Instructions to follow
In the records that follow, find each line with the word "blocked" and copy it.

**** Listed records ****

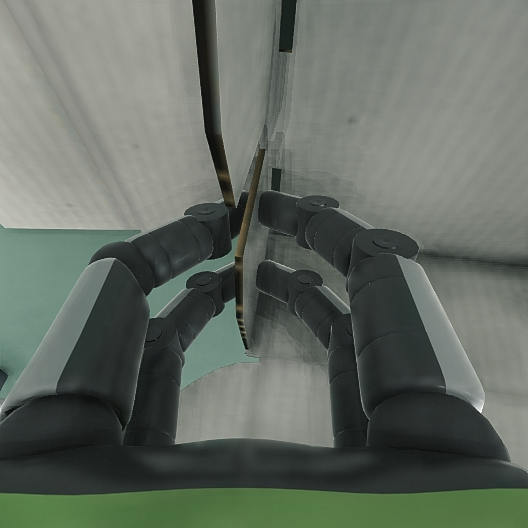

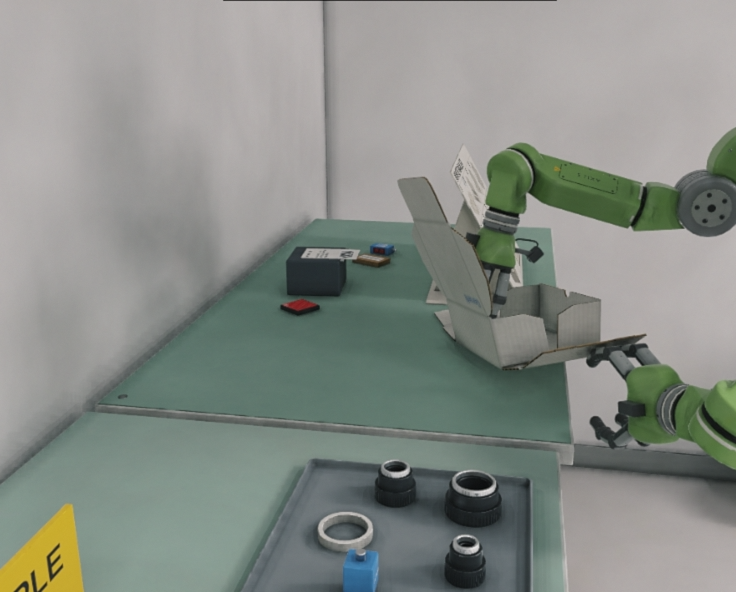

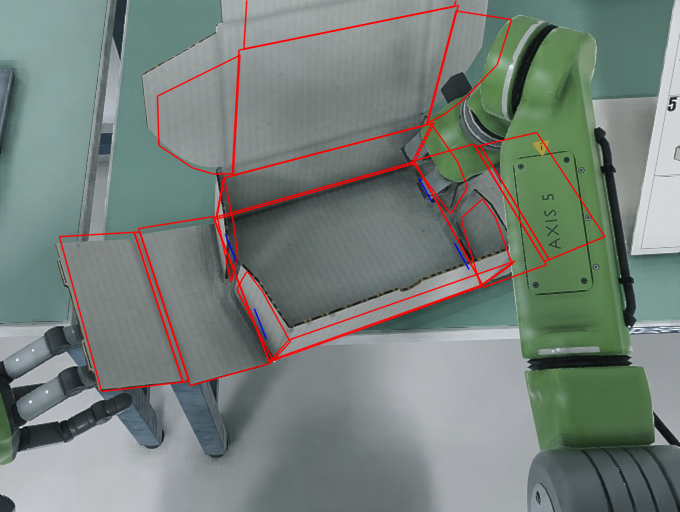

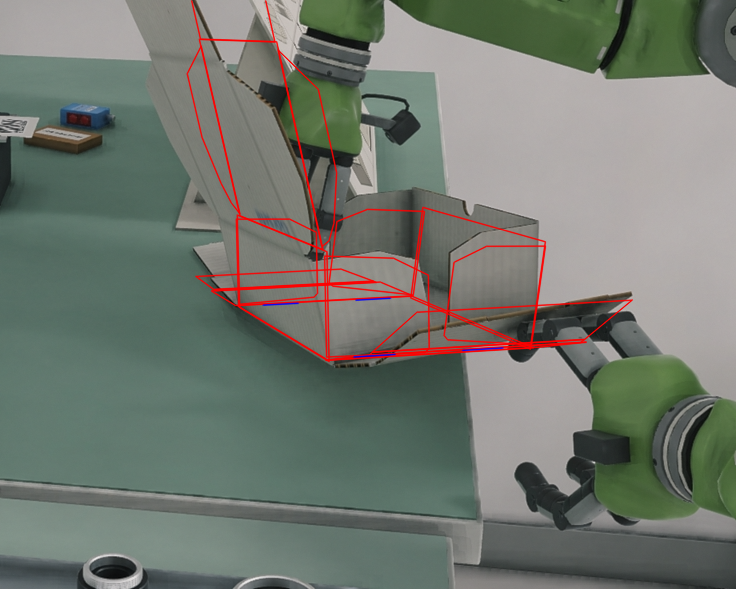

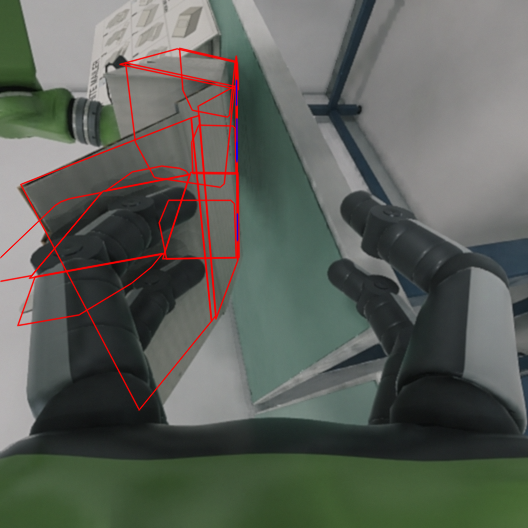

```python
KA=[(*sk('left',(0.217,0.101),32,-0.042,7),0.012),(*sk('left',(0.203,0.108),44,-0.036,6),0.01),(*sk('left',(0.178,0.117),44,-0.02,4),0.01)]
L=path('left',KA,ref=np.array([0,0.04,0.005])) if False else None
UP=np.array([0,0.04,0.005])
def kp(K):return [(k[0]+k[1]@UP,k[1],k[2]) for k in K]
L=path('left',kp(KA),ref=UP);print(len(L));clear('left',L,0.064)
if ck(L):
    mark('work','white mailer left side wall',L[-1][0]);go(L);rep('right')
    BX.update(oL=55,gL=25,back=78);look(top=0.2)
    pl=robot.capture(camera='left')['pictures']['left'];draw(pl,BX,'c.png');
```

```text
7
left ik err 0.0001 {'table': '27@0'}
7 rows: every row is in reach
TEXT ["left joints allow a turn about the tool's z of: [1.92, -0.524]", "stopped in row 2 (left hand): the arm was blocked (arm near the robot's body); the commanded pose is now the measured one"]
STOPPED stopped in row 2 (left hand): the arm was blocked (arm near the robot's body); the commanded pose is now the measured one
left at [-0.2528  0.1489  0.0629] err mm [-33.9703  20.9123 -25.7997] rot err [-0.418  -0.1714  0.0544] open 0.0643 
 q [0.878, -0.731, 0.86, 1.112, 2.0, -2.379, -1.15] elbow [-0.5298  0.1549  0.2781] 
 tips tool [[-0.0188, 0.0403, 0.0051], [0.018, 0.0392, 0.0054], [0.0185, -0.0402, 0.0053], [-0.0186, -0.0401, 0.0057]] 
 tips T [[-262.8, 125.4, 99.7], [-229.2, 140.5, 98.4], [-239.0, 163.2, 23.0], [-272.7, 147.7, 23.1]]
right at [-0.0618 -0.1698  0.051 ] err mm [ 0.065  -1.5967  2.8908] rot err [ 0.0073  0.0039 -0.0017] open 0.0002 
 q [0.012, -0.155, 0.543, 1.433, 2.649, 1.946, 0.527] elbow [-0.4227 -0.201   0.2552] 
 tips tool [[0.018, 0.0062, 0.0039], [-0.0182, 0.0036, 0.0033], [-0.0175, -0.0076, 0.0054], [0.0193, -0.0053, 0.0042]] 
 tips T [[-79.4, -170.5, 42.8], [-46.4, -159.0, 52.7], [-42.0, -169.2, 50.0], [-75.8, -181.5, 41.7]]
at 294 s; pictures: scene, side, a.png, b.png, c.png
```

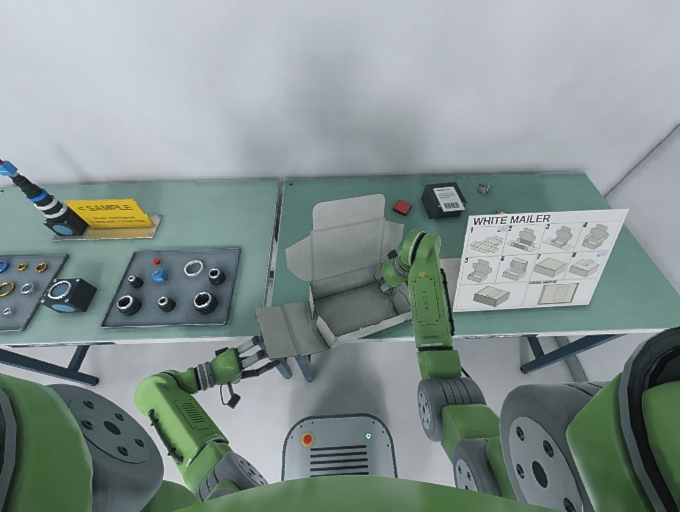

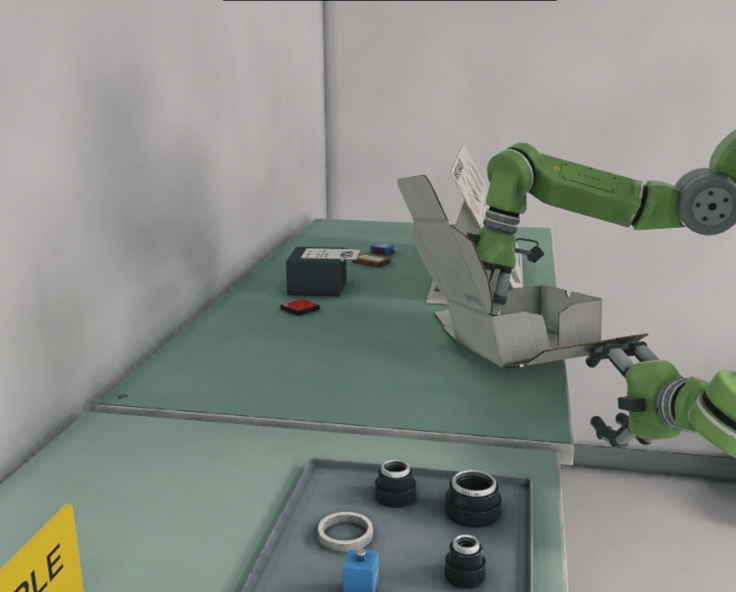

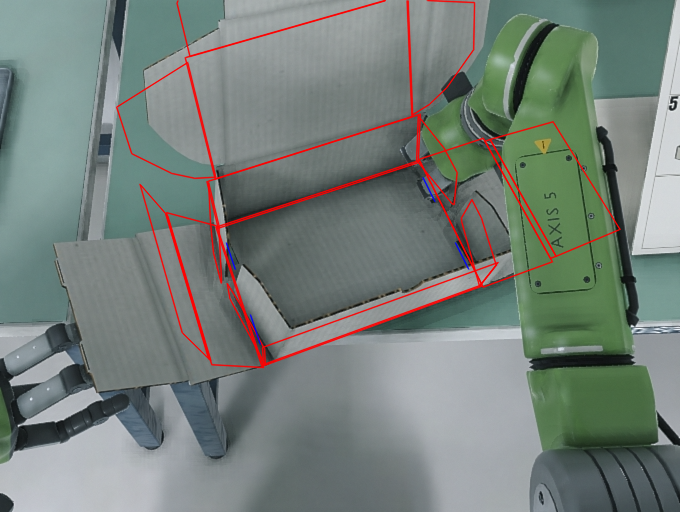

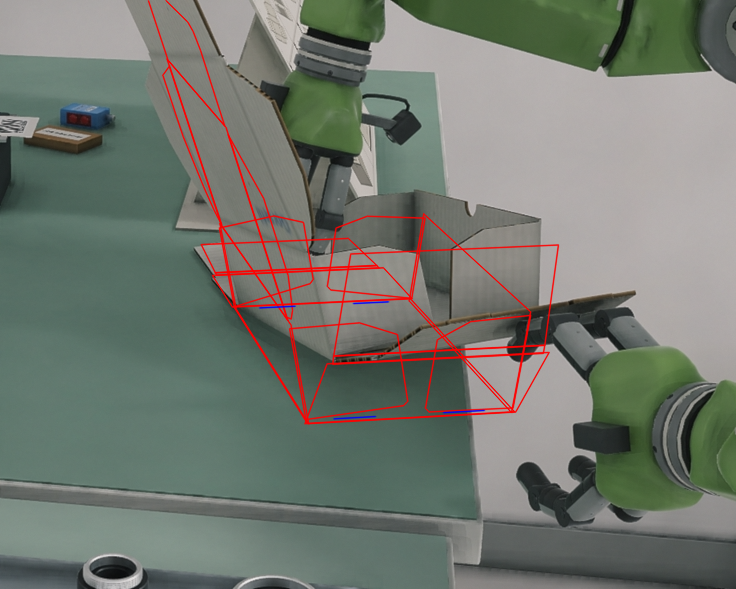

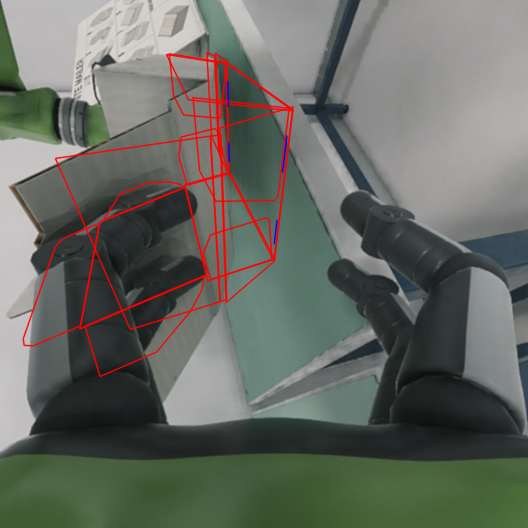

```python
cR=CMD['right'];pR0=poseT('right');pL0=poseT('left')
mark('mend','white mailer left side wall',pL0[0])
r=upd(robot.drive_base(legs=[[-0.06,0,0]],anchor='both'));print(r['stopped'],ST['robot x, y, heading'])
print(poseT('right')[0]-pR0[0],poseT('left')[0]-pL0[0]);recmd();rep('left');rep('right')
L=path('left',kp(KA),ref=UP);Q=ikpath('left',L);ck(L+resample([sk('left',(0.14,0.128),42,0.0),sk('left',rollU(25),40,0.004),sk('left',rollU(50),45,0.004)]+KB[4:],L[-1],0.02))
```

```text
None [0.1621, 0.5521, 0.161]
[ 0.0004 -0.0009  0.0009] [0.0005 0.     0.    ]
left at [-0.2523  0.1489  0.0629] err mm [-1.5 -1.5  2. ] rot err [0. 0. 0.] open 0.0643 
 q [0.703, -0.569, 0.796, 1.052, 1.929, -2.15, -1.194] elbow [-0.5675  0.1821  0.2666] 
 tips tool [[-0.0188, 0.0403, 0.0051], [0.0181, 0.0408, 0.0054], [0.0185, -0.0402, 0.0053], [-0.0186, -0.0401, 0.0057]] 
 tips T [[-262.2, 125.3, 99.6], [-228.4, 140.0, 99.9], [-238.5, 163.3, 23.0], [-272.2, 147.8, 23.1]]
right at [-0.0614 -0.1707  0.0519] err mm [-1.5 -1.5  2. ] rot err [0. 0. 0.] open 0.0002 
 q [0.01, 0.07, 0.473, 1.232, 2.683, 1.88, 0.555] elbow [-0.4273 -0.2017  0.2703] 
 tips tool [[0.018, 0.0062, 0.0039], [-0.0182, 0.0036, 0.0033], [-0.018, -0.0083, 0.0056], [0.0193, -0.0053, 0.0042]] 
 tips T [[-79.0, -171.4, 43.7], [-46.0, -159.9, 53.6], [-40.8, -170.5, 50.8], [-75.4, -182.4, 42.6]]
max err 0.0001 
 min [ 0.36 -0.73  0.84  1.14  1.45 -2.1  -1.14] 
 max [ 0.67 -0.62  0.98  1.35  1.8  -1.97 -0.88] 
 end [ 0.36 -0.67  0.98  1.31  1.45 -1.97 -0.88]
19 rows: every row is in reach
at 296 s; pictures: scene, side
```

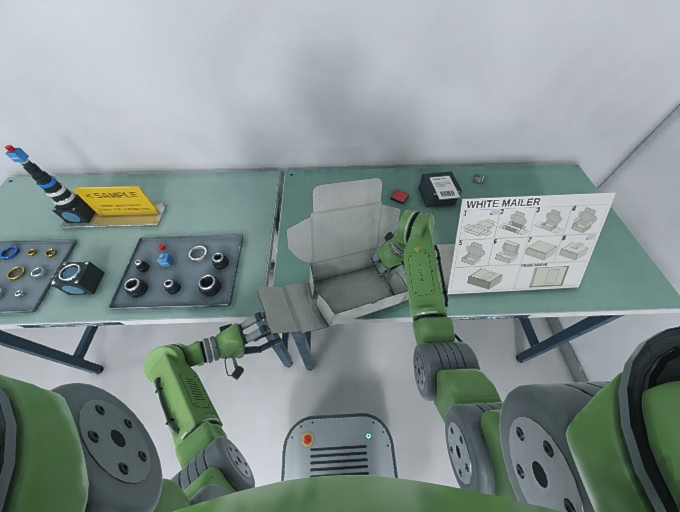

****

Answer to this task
TEXT ["left joints allow a turn about the tool's z of: [1.92, -0.524]", "stopped in row 2 (left hand): the arm was blocked (arm near the robot's body); the commanded pose is now the measured one"]
STOPPED stopped in row 2 (left hand): the arm was blocked (arm near the robot's body); the commanded pose is now the measured one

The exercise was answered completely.